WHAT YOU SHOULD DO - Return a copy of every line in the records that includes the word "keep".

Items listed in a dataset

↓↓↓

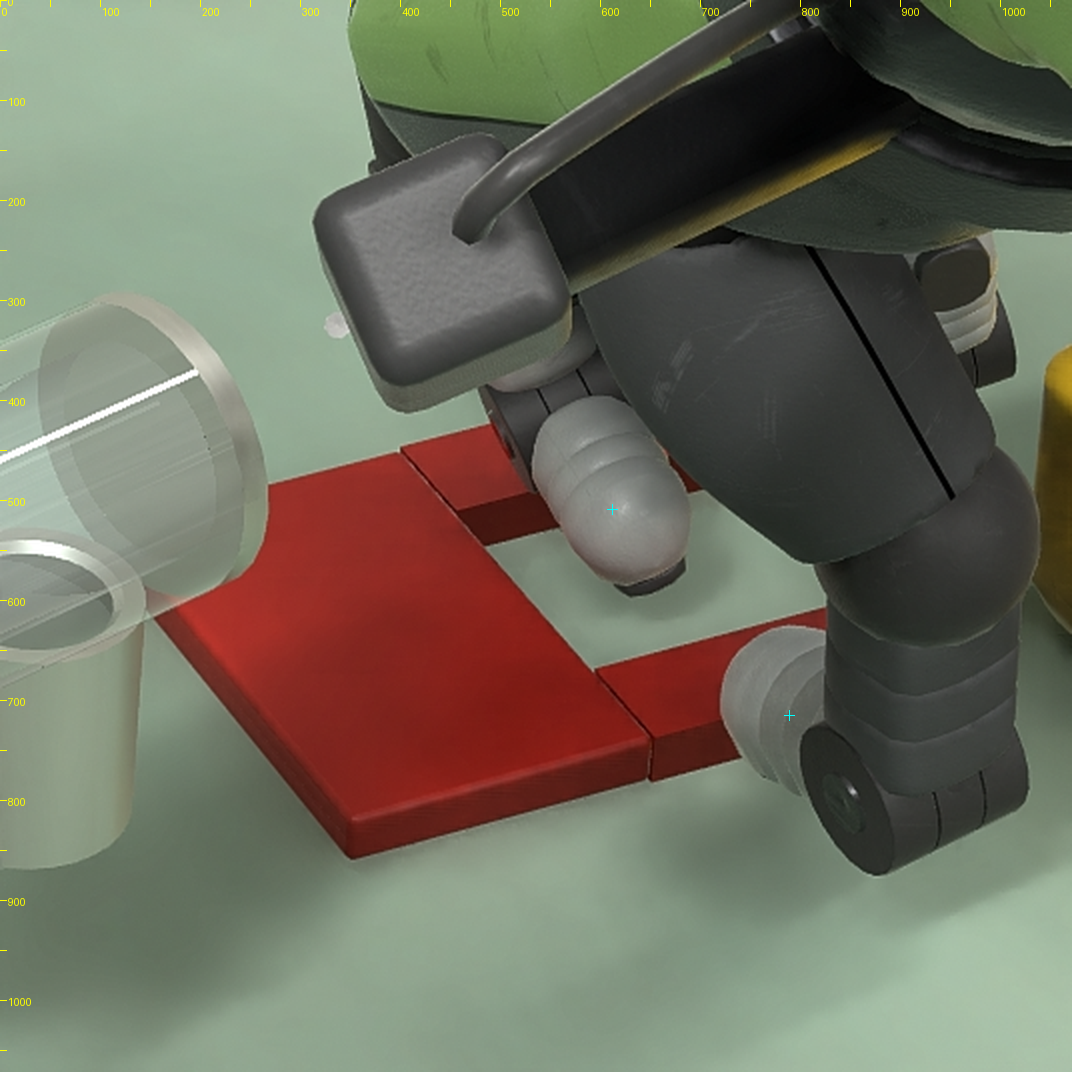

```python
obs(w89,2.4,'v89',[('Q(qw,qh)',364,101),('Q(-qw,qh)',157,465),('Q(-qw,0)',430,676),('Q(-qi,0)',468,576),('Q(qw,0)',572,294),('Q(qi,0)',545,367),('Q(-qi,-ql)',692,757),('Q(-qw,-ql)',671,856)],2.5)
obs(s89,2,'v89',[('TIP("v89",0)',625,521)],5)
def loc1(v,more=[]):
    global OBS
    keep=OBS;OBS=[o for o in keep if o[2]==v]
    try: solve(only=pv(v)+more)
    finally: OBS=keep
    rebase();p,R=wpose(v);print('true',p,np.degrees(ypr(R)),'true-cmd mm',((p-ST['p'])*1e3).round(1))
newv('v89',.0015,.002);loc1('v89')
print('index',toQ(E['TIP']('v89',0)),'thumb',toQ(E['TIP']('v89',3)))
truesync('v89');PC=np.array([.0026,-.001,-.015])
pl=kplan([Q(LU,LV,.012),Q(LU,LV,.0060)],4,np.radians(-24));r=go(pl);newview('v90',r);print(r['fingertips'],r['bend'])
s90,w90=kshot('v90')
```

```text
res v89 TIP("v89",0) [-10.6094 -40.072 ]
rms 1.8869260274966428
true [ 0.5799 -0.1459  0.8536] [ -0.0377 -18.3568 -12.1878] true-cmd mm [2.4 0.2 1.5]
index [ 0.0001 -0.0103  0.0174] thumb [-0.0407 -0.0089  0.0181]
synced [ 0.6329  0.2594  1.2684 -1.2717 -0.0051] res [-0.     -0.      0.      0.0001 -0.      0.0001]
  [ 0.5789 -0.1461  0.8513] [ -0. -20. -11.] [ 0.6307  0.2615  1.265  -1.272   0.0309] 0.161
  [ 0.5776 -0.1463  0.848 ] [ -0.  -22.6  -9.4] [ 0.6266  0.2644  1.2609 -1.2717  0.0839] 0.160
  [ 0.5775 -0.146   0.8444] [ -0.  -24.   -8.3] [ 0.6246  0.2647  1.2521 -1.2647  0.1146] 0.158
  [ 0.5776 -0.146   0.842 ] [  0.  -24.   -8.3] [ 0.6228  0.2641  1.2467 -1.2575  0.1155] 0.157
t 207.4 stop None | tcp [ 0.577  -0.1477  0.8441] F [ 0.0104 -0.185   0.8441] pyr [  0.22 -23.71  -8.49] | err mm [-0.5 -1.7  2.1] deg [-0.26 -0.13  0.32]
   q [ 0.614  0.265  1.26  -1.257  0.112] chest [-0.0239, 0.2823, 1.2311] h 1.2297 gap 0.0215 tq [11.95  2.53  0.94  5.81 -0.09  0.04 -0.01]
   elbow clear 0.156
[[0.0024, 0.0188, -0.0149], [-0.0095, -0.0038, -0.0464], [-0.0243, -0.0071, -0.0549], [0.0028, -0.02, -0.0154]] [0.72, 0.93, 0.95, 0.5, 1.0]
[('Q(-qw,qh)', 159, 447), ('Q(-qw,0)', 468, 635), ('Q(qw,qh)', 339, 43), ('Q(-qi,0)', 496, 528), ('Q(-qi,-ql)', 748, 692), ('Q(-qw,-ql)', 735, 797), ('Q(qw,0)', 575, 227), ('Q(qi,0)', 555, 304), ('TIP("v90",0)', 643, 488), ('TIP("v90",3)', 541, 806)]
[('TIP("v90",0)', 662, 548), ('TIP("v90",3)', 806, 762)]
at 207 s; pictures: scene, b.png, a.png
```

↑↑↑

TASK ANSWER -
    keep=OBS;OBS=[o for o in keep if o[2]==v]
    finally: OBS=keep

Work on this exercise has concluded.